Helpful and I must say Please consider the things to do as soon as you land in Germany. As an example bring some euros. If you are a student then you have a blocked bank account. To get money out of it will take some time and meanwhile, you have to travel and visit different places. You have to eat. Bring some Euros. Put your name on the mailbox. Make sure your name is correct. You are about to receive a lot of love letters from all the government offices. Here are some more helpful tips. https://driveegermany.com/things-to-do-as-an-expatriate-when-you-arrive-germany/ I would advise bring some eatable items too.


Here are some of the resources / approaches that worked best for me as a beginner! :-) Hopefully you’ll glean something useful from this for yourself.

1) Focus more on INPUT at the beginning and don’t get too caught up in OUTPUT (e.g. speaking, writing) too soon. Listen to lots of music, watch shows, dissect the meaning of news articles / books / etc.

Resources: children’s shows on Netflix & Amazon, children’s music on YouTube, young reader books (not children’s books, which are read aloud by adults!)

2) Learn to speak ONLY when you have the help of at least one fluent speaker (<-- how has an authentic accent) who can correct you. Terrible accents are hard to fix down the road.

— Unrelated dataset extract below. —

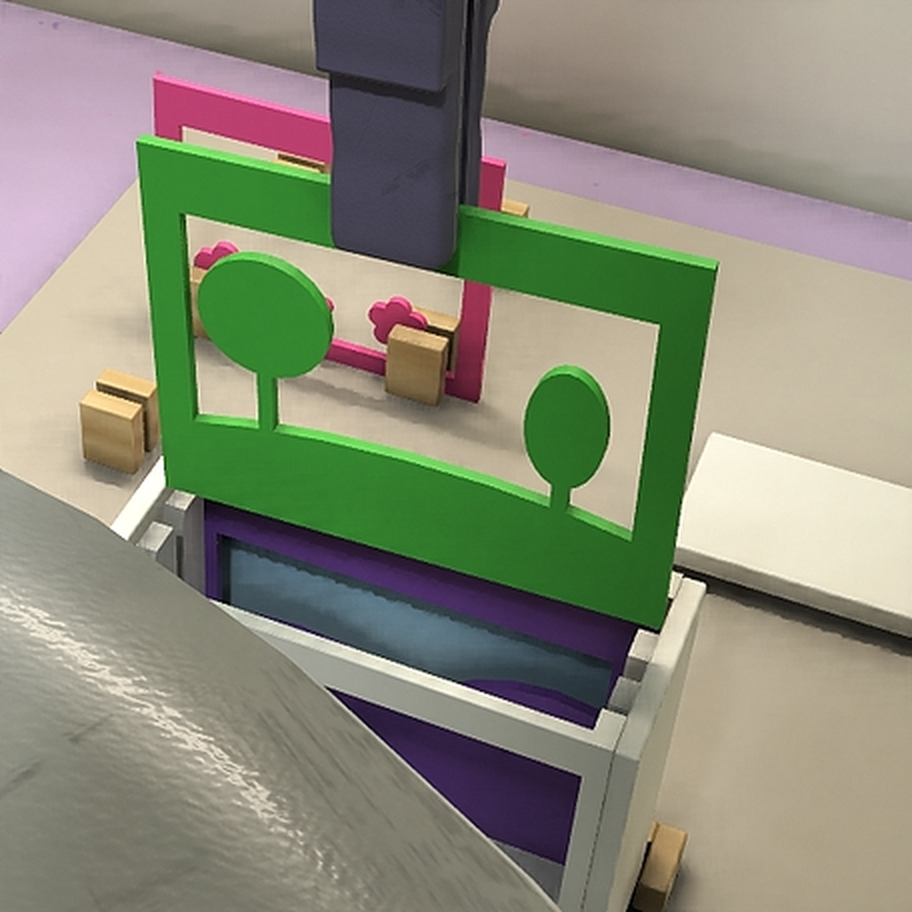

Resources: Back when I was a beginner student, free platforms such as iTalki didn’t exist, so I worked with personal connections. Of course, you can now also easily find an online German tutor, too, if you’re happy to pay.

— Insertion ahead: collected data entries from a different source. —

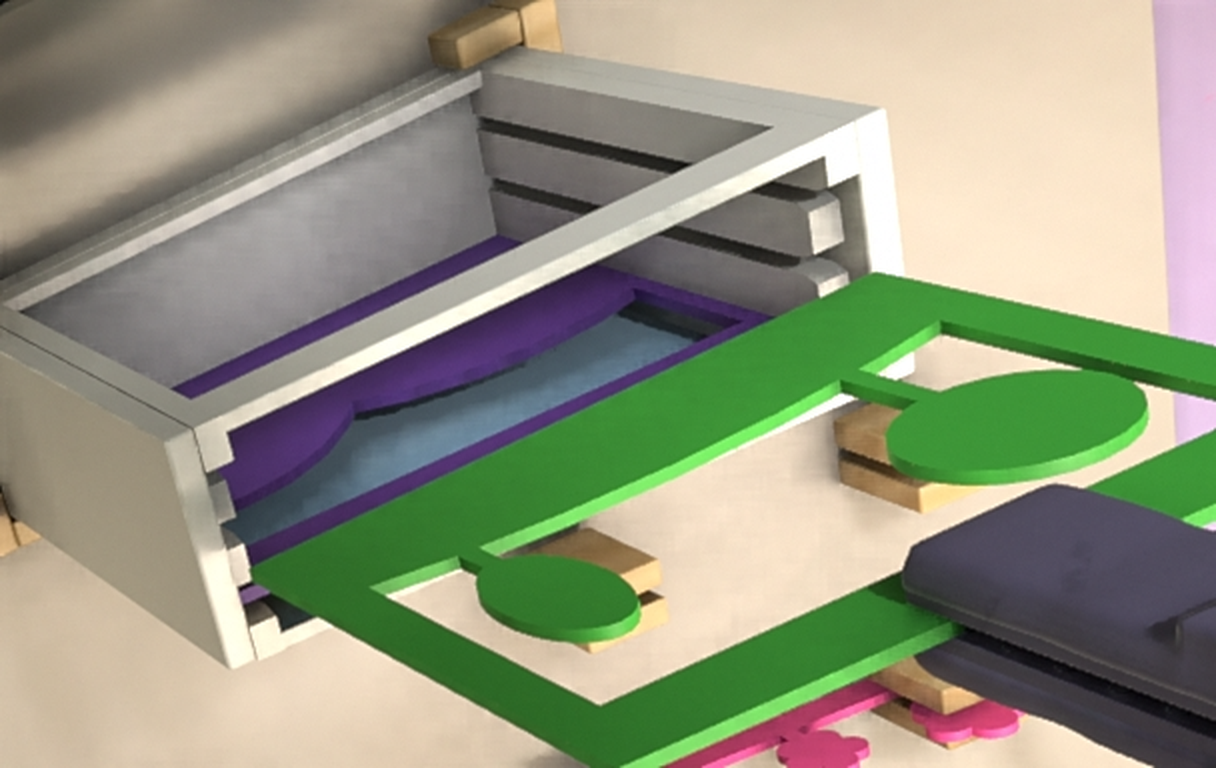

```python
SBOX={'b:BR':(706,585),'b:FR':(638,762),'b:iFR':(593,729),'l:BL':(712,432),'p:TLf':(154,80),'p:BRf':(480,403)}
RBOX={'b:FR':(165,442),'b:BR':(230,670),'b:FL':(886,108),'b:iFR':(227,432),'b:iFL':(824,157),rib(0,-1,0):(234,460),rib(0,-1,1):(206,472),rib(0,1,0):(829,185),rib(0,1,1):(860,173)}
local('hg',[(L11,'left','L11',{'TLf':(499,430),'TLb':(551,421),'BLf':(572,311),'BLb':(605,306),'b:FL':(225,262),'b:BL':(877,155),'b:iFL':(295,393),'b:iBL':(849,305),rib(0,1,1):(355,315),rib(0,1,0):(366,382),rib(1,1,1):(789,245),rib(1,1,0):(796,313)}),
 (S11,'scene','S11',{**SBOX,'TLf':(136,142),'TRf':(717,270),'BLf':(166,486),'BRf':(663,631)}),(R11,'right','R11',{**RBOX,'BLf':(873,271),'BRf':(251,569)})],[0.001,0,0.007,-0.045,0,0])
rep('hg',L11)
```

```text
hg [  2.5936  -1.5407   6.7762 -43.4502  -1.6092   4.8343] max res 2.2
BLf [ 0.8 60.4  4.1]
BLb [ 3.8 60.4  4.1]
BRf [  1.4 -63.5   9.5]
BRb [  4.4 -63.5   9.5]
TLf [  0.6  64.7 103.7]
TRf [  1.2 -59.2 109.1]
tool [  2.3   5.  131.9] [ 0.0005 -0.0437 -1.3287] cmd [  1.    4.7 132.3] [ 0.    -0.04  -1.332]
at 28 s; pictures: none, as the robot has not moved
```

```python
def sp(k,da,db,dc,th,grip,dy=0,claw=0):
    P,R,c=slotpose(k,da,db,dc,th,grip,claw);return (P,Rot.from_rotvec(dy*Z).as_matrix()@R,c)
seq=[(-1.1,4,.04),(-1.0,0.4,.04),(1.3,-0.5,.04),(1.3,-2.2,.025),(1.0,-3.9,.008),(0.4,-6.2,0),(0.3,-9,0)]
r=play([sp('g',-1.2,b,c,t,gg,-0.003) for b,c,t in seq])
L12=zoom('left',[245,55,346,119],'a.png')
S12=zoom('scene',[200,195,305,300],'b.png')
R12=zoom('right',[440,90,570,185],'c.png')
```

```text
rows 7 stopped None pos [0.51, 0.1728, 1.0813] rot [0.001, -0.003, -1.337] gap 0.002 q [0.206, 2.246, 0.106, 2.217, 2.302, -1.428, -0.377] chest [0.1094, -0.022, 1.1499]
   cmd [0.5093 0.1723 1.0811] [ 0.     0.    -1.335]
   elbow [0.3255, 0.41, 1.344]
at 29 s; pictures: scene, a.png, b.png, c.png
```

3) Be wary of instant gratification (e.g. learning vocabulary here on Duolingo, but not knowing grammar structures that allow you to actually USE it).

Instead, put in the hard work at the beginning (e.g. learning grammar!), which sets you up for faster learning from there that doesn’t have to be painstakingly fixed (<-- if you even can fix any bad German habits at that point).

Resources: grammar guides I’ve written at www.germanwithlaura.com and various grammar workbooks you can find on Amazon or the like (e.g. Verb Drills, Grammar Drills, Schaum’s). I also love Barron’s 501 German Verbs.

4) WAIT to visit German-speaking countries until you’re at an A2/B1 level, to really get the most out of your stay. It’s too overwhelming to be thrust into a new language when you have zero prior foundation.

I know waaay too many people who lived in Germany for months (if not years), but -- because they got there with no previous German study under their belts -- ended up learning very little while they were there (probably because they were thrown into needing to use “survival German” from the get-go instead of being able to systematically improve German skills they’d already started).

Resources: I’d suggest trying to stay away from any situation that would have you surrounded by a bunch of English-speakers you already know (e.g. many university study abroad programs, esp. those without homestays). Instead, maybe think about being an au pair or any other program that would have you be alone with just natives.

ALSO, when you can be choosy, bear in mind that just because someone is a native speaker does not make them a good teacher. You will obviously learn the most from a native speaker who loves / is good at teaching (which, of course, is not just a matter of if they're a teacher by profession). When you can't have this magic combo, you might learn more from a non-native-but-fluent German speaker who is a good teacher than from a native speaker who isn't a good teacher.

5) Seek to understand German grammar in terms of overarching principles and underlying patterns -- you get way more bang for your buck this way.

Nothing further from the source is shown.